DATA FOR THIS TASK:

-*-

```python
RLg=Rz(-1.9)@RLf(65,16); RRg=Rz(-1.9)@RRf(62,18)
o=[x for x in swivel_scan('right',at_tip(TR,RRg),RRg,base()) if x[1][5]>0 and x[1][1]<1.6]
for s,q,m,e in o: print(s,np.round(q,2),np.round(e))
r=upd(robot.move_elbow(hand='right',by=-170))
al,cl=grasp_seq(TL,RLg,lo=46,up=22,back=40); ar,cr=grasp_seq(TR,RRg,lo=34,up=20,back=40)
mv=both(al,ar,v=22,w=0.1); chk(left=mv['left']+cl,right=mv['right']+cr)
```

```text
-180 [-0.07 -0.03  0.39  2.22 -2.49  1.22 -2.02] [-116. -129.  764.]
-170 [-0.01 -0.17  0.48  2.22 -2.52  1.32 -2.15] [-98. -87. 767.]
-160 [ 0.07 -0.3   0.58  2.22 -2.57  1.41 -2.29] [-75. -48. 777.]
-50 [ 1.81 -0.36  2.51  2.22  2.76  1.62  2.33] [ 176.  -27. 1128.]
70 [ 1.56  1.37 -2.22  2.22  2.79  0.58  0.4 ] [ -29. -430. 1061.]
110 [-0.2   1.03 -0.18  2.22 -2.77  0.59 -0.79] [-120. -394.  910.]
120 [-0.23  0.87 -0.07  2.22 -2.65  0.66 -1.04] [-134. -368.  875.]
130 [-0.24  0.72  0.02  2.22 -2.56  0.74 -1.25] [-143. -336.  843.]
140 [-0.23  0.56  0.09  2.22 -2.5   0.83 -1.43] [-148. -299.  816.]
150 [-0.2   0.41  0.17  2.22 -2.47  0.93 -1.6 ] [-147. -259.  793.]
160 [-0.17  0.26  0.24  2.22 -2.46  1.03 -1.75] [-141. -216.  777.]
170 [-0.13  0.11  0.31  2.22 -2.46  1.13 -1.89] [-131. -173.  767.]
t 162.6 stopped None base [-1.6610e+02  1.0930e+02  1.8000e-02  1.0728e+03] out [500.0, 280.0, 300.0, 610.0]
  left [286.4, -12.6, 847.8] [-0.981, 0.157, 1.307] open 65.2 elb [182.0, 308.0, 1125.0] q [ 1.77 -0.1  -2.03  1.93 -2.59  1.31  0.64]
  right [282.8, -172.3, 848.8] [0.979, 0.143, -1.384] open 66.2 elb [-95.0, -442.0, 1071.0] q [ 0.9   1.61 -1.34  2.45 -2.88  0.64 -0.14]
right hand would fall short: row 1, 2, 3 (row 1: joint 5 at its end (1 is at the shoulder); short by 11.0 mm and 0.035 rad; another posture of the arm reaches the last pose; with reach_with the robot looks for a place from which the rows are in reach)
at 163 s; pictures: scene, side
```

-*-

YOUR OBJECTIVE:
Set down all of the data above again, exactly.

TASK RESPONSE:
```python
RLg=Rz(-1.9)@RLf(65,16); RRg=Rz(-1.9)@RRf(62,18)
o=[x for x in swivel_scan('right',at_tip(TR,RRg),RRg,base()) if x[1][5]>0 and x[1][1]<1.6]
for s,q,m,e in o: print(s,np.round(q,2),np.round(e))
r=upd(robot.move_elbow(hand='right',by=-170))
al,cl=grasp_seq(TL,RLg,lo=46,up=22,back=40); ar,cr=grasp_seq(TR,RRg,lo=34,up=20,back=40)
mv=both(al,ar,v=22,w=0.1); chk(left=mv['left']+cl,right=mv['right']+cr)
```

```text
-180 [-0.07 -0.03  0.39  2.22 -2.49  1.22 -2.02] [-116. -129.  764.]
-170 [-0.01 -0.17  0.48  2.22 -2.52  1.32 -2.15] [-98. -87. 767.]
-160 [ 0.07 -0.3   0.58  2.22 -2.57  1.41 -2.29] [-75. -48. 777.]
-50 [ 1.81 -0.36  2.51  2.22  2.76  1.62  2.33] [ 176.  -27. 1128.]
70 [ 1.56  1.37 -2.22  2.22  2.79  0.58  0.4 ] [ -29. -430. 1061.]
110 [-0.2   1.03 -0.18  2.22 -2.77  0.59 -0.79] [-120. -394.  910.]
120 [-0.23  0.87 -0.07  2.22 -2.65  0.66 -1.04] [-134. -368.  875.]
130 [-0.24  0.72  0.02  2.22 -2.56  0.74 -1.25] [-143. -336.  843.]
140 [-0.23  0.56  0.09  2.22 -2.5   0.83 -1.43] [-148. -299.  816.]
150 [-0.2   0.41  0.17  2.22 -2.47  0.93 -1.6 ] [-147. -259.  793.]
160 [-0.17  0.26  0.24  2.22 -2.46  1.03 -1.75] [-141. -216.  777.]
170 [-0.13  0.11  0.31  2.22 -2.46  1.13 -1.89] [-131. -173.  767.]
t 162.6 stopped None base [-1.6610e+02  1.0930e+02  1.8000e-02  1.0728e+03] out [500.0, 280.0, 300.0, 610.0]
  left [286.4, -12.6, 847.8] [-0.981, 0.157, 1.307] open 65.2 elb [182.0, 308.0, 1125.0] q [ 1.77 -0.1  -2.03  1.93 -2.59  1.31  0.64]
  right [282.8, -172.3, 848.8] [0.979, 0.143, -1.384] open 66.2 elb [-95.0, -442.0, 1071.0] q [ 0.9   1.61 -1.34  2.45 -2.88  0.64 -0.14]
right hand would fall short: row 1, 2, 3 (row 1: joint 5 at its end (1 is at the shoulder); short by 11.0 mm and 0.035 rad; another posture of the arm reaches the last pose; with reach_with the robot looks for a place from which the rows are in reach)
at 163 s; pictures: scene, side
```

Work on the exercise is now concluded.